Another Critical Coronavirus Graph

By DJ Rippert

Timing. As Jim Bacon wrote, “Now comes COVID-19. Everyone is in a blind panic. The concern may be overwrought, whipped up by the media. Or maybe things could get worse than anyone could imagine. Nobody knows. Uncertainty reigns.” Jim is right. Uncertainty does reign. But what are the costs of indecision if things do get worse than anybody can imagine? The graph at the left qualitatively describes how early action can change the shape of the infection curve and avoid a peak that overwhelms our health care system. Do Virginia’s leaders understand this?

One step back, two steps forward. In 2007 the National Academy of Sciences conducted a study entitled, “Public health interventions and epidemic intensity during the 1918 influenza pandemic.” As the title implies the study compared what various governments did with the Spanish Flu pandemic against the results those governmental actions achieved. To be fair, we can look back at 1918 knowing that the influenza of that time was catastrophic. We’ll only know whether that’s true for COVID-19 at some point in the future.

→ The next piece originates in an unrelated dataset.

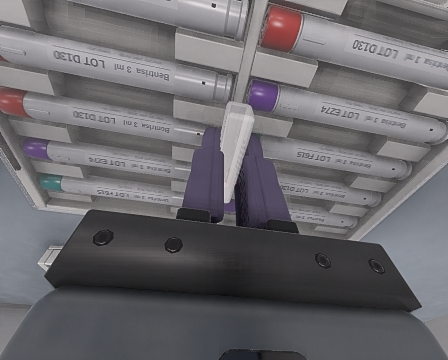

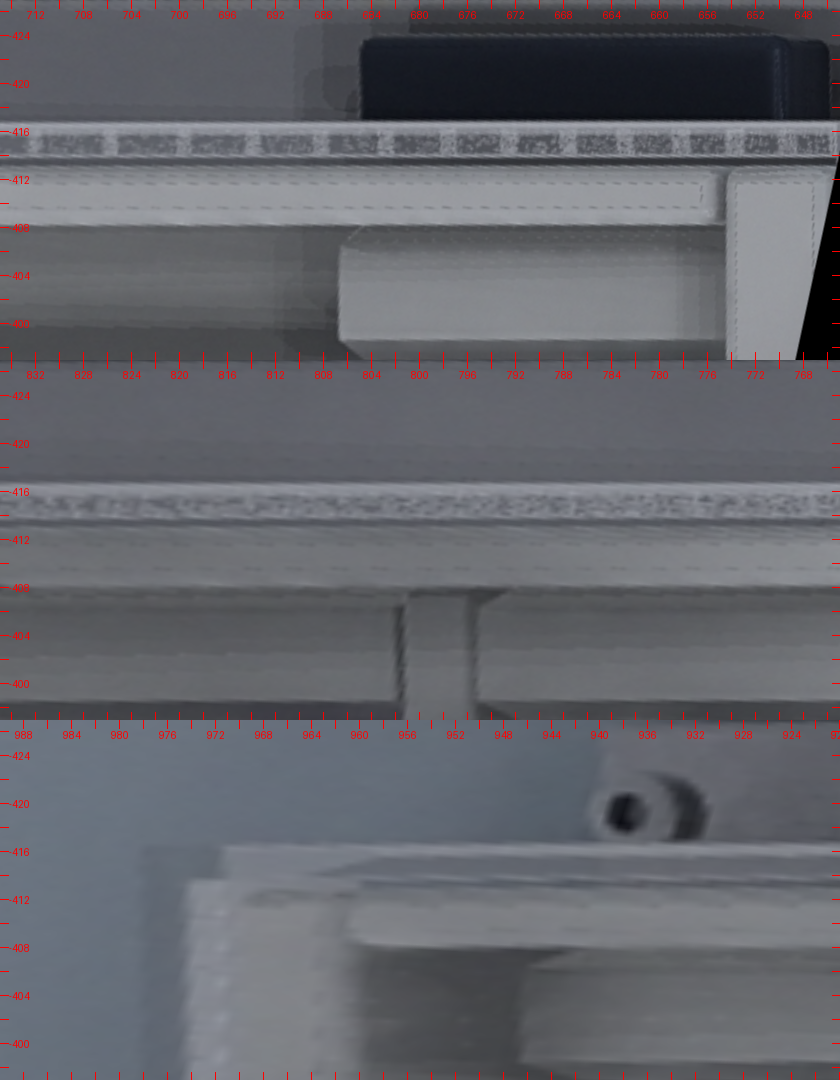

Spoiler alert. The study concludes that”… cities in which multiple interventions were implemented at an early phase of the epidemic had peak death rates ≈50% lower than those that did not and had less-steep epidemic curves.” The total death rates were lower for cities that acted quickly but only by 20% not 50%.

I’ll have a cheesesteak and a Bud. Back in 1918 Philadelphia and St Louis followed very different routes regarding the speed and breadth of interventions meant to achieve “social distancing.” St. Louis got out early while Philadelphia decided to “wait and see.” From the report, “The first cases of disease among civilians in Philadelphia were reported on September 17, 1918, but authorities downplayed their significance and allowed large public gatherings, notably a city-wide parade on September 28, 1918, to continue. School closures, bans on public gatherings, and other social distancing interventions were not implemented until October 3, when disease spread had already begun to overwhelm local medical and public health resources. In contrast, the first cases of disease among civilians in St. Louis were reported on October 5, and authorities moved rapidly to introduce a broad series of measures designed to promote social distancing, implementing these on October 7.”  The results?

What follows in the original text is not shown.